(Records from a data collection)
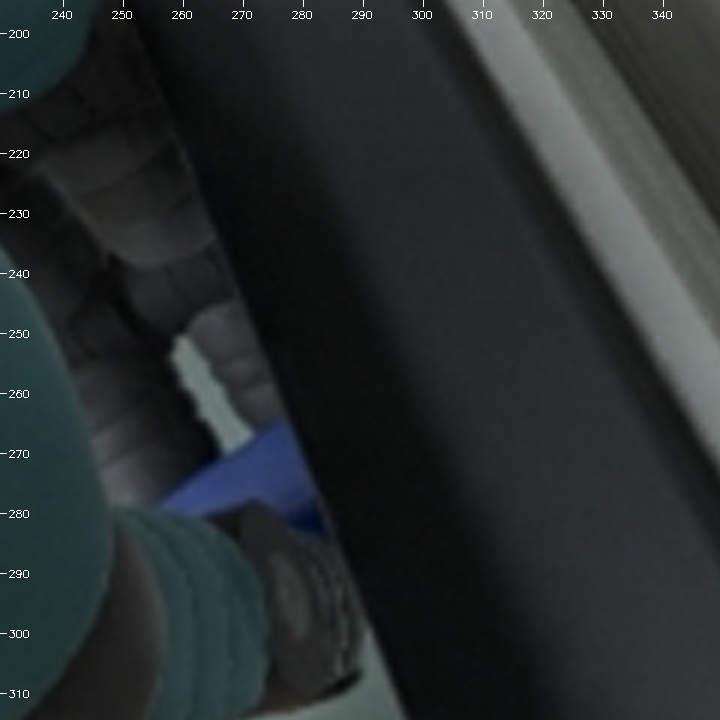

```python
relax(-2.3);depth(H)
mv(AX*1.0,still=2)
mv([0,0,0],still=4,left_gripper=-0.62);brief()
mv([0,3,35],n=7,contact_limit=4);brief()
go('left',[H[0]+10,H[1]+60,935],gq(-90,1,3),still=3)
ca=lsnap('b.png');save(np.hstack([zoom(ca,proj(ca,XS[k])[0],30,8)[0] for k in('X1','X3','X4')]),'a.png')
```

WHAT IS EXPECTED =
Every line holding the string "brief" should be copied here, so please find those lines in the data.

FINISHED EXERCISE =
mv([0,0,0],still=4,left_gripper=-0.62);brief()
mv([0,3,35],n=7,contact_limit=4);brief()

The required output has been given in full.